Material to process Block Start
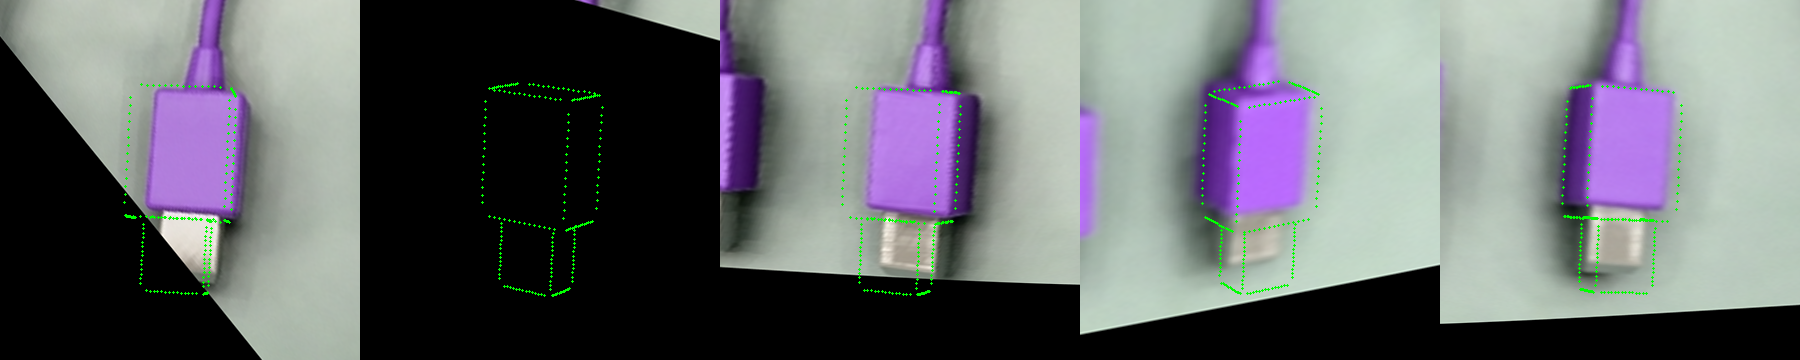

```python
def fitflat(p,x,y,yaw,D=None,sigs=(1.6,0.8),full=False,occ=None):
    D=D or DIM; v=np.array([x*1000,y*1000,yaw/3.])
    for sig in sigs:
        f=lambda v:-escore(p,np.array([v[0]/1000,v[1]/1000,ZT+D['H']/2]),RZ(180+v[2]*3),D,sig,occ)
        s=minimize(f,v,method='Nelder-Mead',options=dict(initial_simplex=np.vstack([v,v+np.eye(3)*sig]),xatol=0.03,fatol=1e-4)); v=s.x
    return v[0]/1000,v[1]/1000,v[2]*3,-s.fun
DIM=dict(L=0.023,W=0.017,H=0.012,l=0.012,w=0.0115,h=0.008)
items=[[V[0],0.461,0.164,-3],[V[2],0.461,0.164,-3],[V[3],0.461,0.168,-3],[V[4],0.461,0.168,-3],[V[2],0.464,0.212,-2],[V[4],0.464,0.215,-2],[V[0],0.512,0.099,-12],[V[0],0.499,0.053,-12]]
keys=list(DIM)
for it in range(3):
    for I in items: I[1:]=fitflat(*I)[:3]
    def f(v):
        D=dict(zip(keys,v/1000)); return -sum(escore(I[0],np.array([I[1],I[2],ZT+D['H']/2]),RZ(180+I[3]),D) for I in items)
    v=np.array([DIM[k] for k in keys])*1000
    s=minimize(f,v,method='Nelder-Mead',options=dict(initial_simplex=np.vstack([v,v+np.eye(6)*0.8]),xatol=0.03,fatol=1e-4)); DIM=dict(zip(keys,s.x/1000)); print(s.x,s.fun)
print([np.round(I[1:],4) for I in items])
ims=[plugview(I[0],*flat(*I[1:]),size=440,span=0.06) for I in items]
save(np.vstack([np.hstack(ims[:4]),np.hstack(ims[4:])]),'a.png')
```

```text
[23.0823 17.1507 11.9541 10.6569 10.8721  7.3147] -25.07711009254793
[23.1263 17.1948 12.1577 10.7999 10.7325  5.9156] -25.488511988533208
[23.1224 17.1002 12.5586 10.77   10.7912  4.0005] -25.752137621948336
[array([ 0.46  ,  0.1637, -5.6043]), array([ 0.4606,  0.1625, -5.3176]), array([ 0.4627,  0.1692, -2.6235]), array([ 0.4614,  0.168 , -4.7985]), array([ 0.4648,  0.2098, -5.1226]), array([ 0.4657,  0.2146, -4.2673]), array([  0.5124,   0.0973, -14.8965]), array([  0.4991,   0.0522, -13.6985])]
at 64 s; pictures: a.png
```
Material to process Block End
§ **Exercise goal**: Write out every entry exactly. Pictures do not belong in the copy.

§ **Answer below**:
```python
def fitflat(p,x,y,yaw,D=None,sigs=(1.6,0.8),full=False,occ=None):
    D=D or DIM; v=np.array([x*1000,y*1000,yaw/3.])
    for sig in sigs:
        f=lambda v:-escore(p,np.array([v[0]/1000,v[1]/1000,ZT+D['H']/2]),RZ(180+v[2]*3),D,sig,occ)
        s=minimize(f,v,method='Nelder-Mead',options=dict(initial_simplex=np.vstack([v,v+np.eye(3)*sig]),xatol=0.03,fatol=1e-4)); v=s.x
    return v[0]/1000,v[1]/1000,v[2]*3,-s.fun
DIM=dict(L=0.023,W=0.017,H=0.012,l=0.012,w=0.0115,h=0.008)
items=[[V[0],0.461,0.164,-3],[V[2],0.461,0.164,-3],[V[3],0.461,0.168,-3],[V[4],0.461,0.168,-3],[V[2],0.464,0.212,-2],[V[4],0.464,0.215,-2],[V[0],0.512,0.099,-12],[V[0],0.499,0.053,-12]]
keys=list(DIM)
for it in range(3):
    for I in items: I[1:]=fitflat(*I)[:3]
    def f(v):
        D=dict(zip(keys,v/1000)); return -sum(escore(I[0],np.array([I[1],I[2],ZT+D['H']/2]),RZ(180+I[3]),D) for I in items)
    v=np.array([DIM[k] for k in keys])*1000
    s=minimize(f,v,method='Nelder-Mead',options=dict(initial_simplex=np.vstack([v,v+np.eye(6)*0.8]),xatol=0.03,fatol=1e-4)); DIM=dict(zip(keys,s.x/1000)); print(s.x,s.fun)
print([np.round(I[1:],4) for I in items])
ims=[plugview(I[0],*flat(*I[1:]),size=440,span=0.06) for I in items]
save(np.vstack([np.hstack(ims[:4]),np.hstack(ims[4:])]),'a.png')
```

```text
[23.0823 17.1507 11.9541 10.6569 10.8721  7.3147] -25.07711009254793
[23.1263 17.1948 12.1577 10.7999 10.7325  5.9156] -25.488511988533208
[23.1224 17.1002 12.5586 10.77   10.7912  4.0005] -25.752137621948336
[array([ 0.46  ,  0.1637, -5.6043]), array([ 0.4606,  0.1625, -5.3176]), array([ 0.4627,  0.1692, -2.6235]), array([ 0.4614,  0.168 , -4.7985]), array([ 0.4648,  0.2098, -5.1226]), array([ 0.4657,  0.2146, -4.2673]), array([  0.5124,   0.0973, -14.8965]), array([  0.4991,   0.0522, -13.6985])]
at 64 s; pictures: a.png
```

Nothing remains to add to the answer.